To define factors that predict mortality and survival in patients with colorectal cancer who are aged 75 or over.


Retrospective study.


University hospital, Finland.


231 patients aged 75 or over who were admitted to hospital with colorectal cancer during the 14-year period 1980-93.


Morbidity, mortality, recurrence, and survival.
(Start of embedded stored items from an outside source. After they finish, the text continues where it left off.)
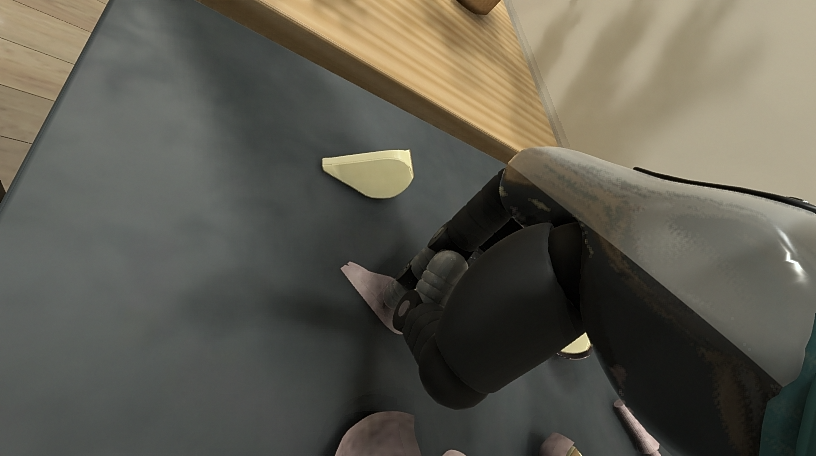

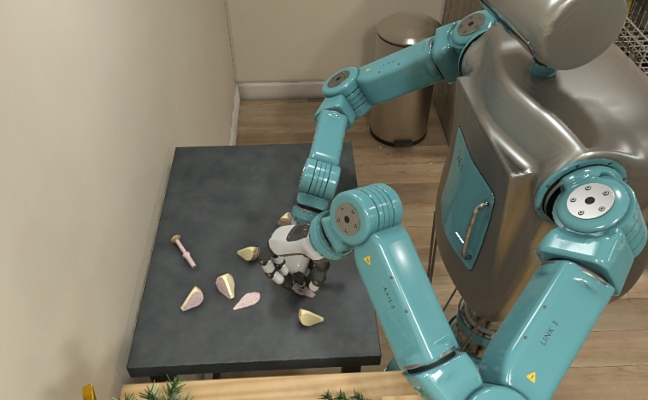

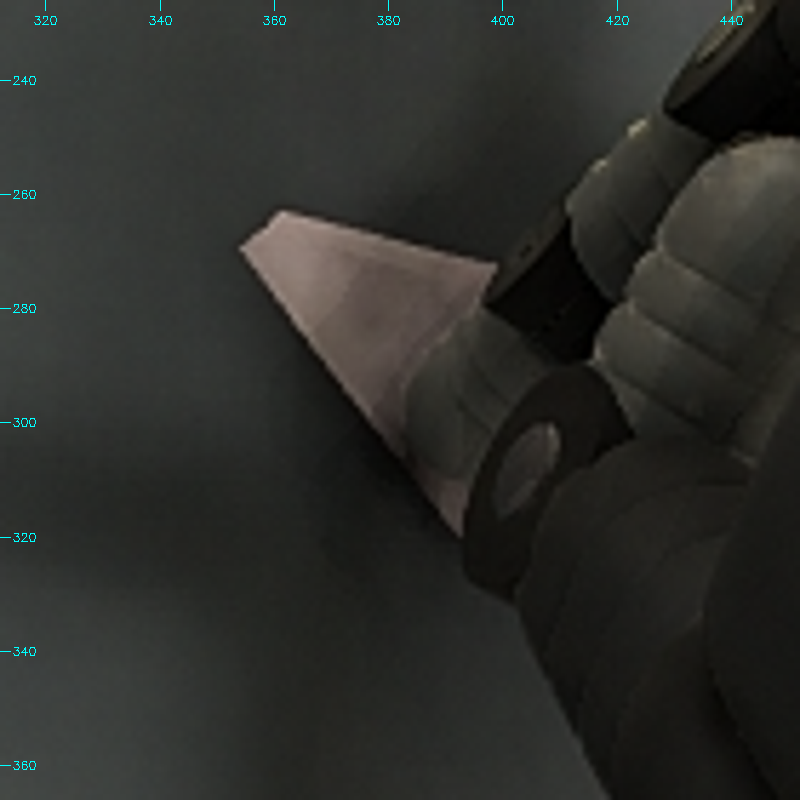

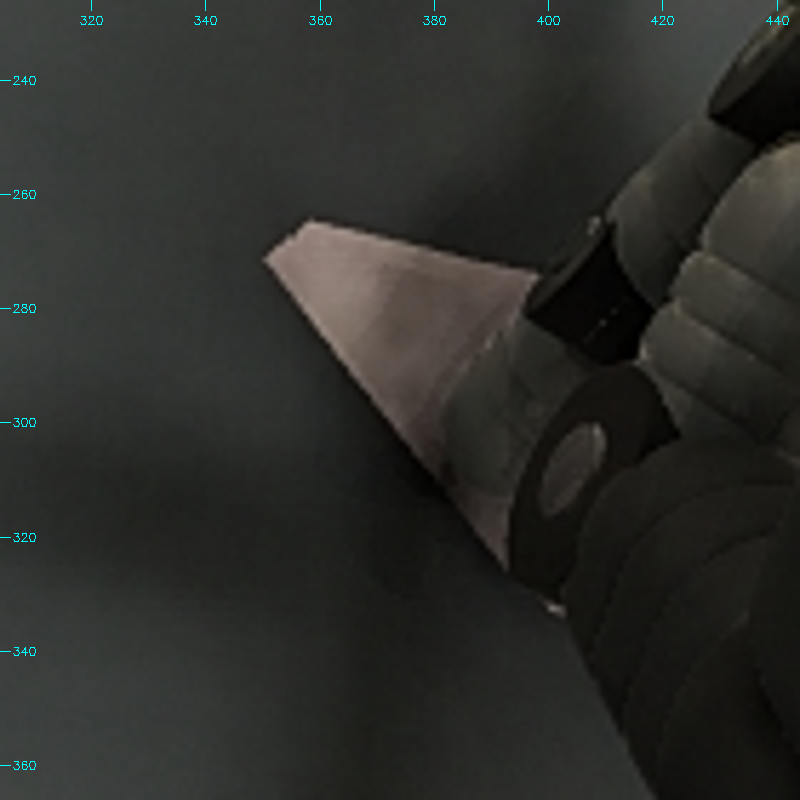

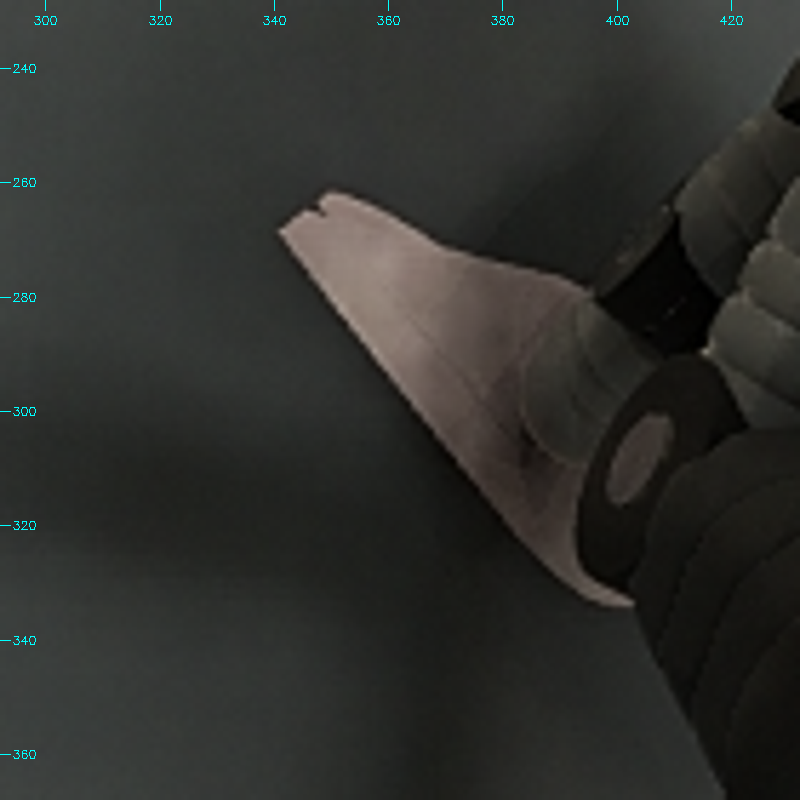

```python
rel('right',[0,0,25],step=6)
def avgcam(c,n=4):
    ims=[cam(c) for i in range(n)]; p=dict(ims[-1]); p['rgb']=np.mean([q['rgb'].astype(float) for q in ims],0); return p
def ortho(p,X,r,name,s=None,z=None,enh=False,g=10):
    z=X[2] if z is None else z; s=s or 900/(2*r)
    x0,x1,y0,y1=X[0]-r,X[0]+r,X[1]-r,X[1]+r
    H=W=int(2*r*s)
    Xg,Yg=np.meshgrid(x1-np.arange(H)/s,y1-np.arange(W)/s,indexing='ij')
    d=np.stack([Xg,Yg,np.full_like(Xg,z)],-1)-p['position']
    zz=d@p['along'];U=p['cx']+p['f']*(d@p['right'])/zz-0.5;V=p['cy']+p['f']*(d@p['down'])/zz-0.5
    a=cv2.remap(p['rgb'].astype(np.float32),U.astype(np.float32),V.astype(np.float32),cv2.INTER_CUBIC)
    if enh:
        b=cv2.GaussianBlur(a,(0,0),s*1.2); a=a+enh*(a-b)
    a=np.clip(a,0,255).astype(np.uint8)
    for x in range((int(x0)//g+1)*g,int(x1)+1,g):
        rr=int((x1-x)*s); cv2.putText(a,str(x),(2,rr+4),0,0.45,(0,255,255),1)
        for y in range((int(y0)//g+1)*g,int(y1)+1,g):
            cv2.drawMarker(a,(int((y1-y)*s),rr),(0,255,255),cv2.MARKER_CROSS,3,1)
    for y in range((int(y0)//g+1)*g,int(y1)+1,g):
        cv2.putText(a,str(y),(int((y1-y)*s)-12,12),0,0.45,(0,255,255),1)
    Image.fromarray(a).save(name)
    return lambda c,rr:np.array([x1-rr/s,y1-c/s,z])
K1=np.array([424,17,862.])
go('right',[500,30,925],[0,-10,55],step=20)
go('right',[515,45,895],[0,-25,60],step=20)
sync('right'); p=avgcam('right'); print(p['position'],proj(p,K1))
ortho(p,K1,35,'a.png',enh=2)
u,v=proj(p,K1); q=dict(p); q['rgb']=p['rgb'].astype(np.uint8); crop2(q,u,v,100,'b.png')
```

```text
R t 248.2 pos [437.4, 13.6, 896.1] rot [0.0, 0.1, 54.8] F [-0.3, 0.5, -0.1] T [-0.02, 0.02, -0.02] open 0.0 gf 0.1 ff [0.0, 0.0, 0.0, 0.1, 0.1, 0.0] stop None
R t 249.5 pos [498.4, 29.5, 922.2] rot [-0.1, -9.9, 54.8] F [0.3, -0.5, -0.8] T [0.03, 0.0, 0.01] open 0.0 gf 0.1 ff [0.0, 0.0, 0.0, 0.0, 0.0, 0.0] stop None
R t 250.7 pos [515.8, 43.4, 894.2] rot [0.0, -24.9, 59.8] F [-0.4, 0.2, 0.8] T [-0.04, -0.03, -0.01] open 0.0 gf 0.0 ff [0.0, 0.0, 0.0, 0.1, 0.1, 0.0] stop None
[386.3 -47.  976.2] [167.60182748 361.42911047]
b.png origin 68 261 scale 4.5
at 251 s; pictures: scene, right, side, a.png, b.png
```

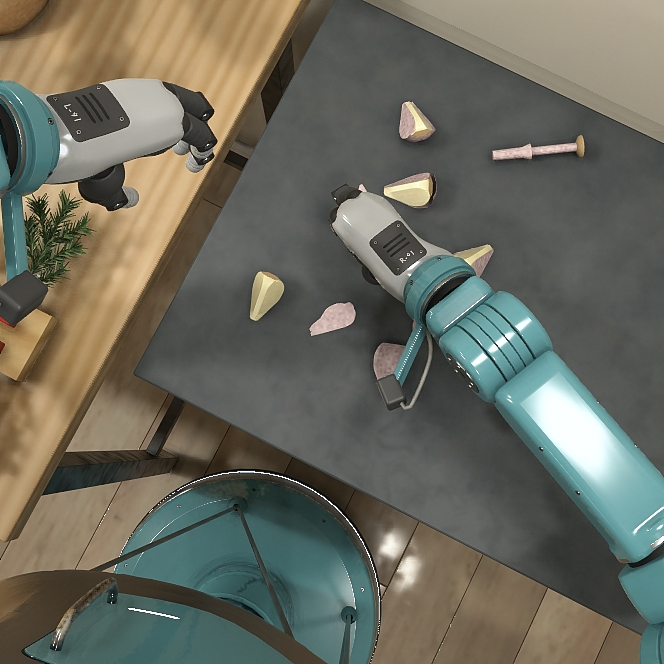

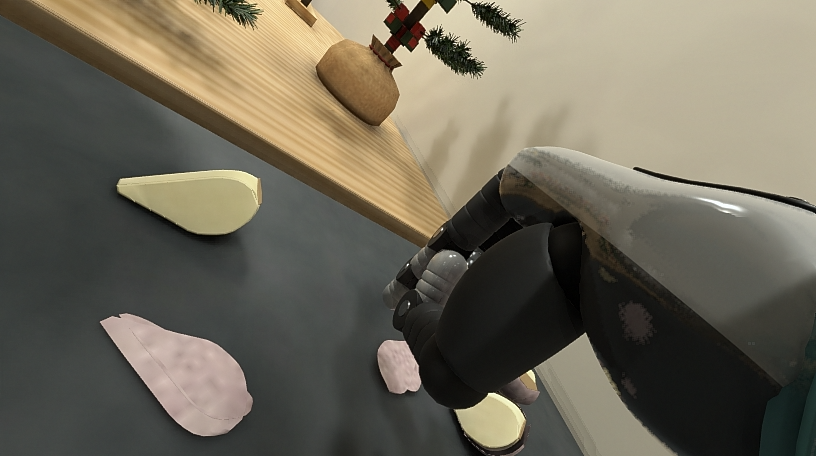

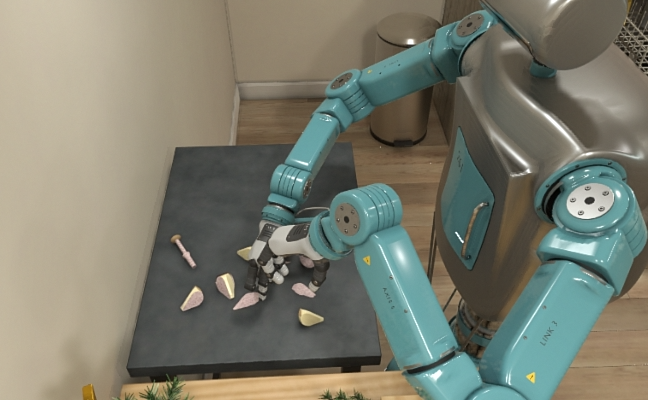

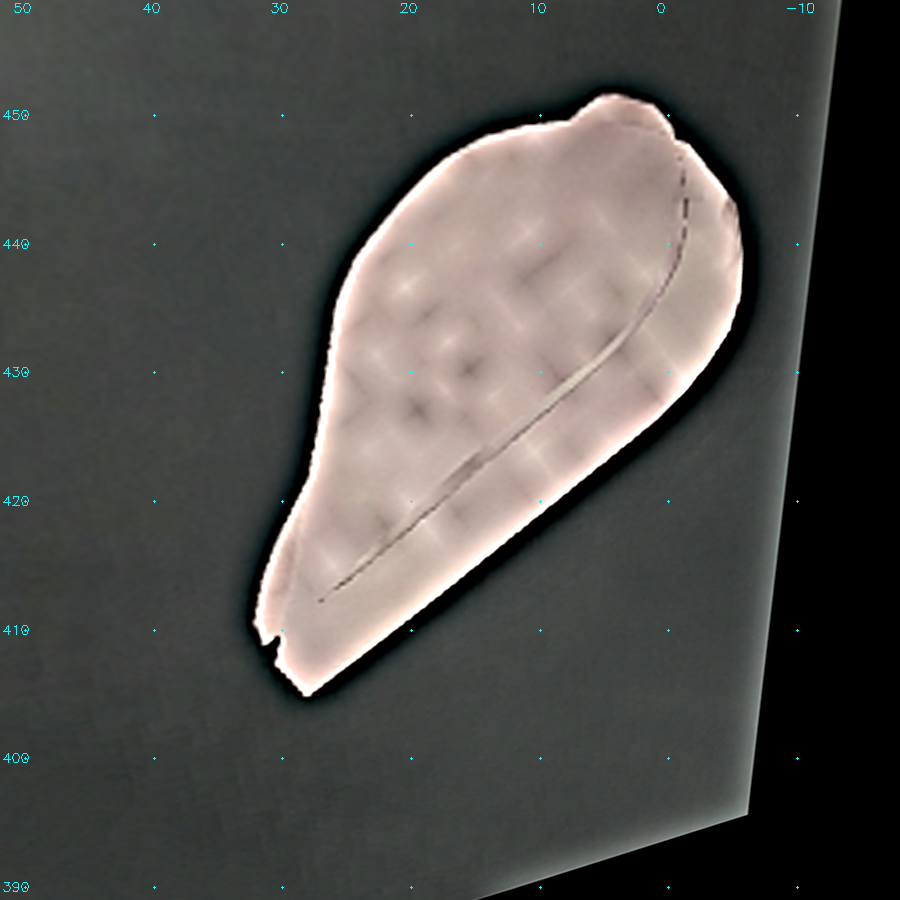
In-hospital mortality after any kind of operation was 8/211 (4%), and 8/175 (5%) of those who had their tumours resected. Morbidity was 35/175 (20%). Factors associated with mortality were weight loss, Dukes'stage, extent of resection, and type of operation. Overall 5-year survival was 28%, overall 10-year survival was 4%, and median survival was 33 months (range 0-150). Survival was most closely related to Duke's stage, extent of resection, and recurrent disease on univariate analysis, but multivariate analysis identified only mode of recurrence (p < 0.0001), recurrent disease (p < 0.004), and extent of resection (p < 0.009) as independent predictors of survival. The recurrence rate after radical resection was 49/141 (35%) and the median disease-free interval was 10 months (range 4-64). Mortality after resection for recurrent cancer was 3/17 (18%) and morbidity 5/17 (29%).


Age alone is not a risk factor for postoperative mortality or a predictor of long-term survival. Low mortality and acceptable long-term survival can be achieved in patients aged 75 or over if those with extensive distant metastases, and those whose general condition is too poor to stand a major operation, are treated conservatively.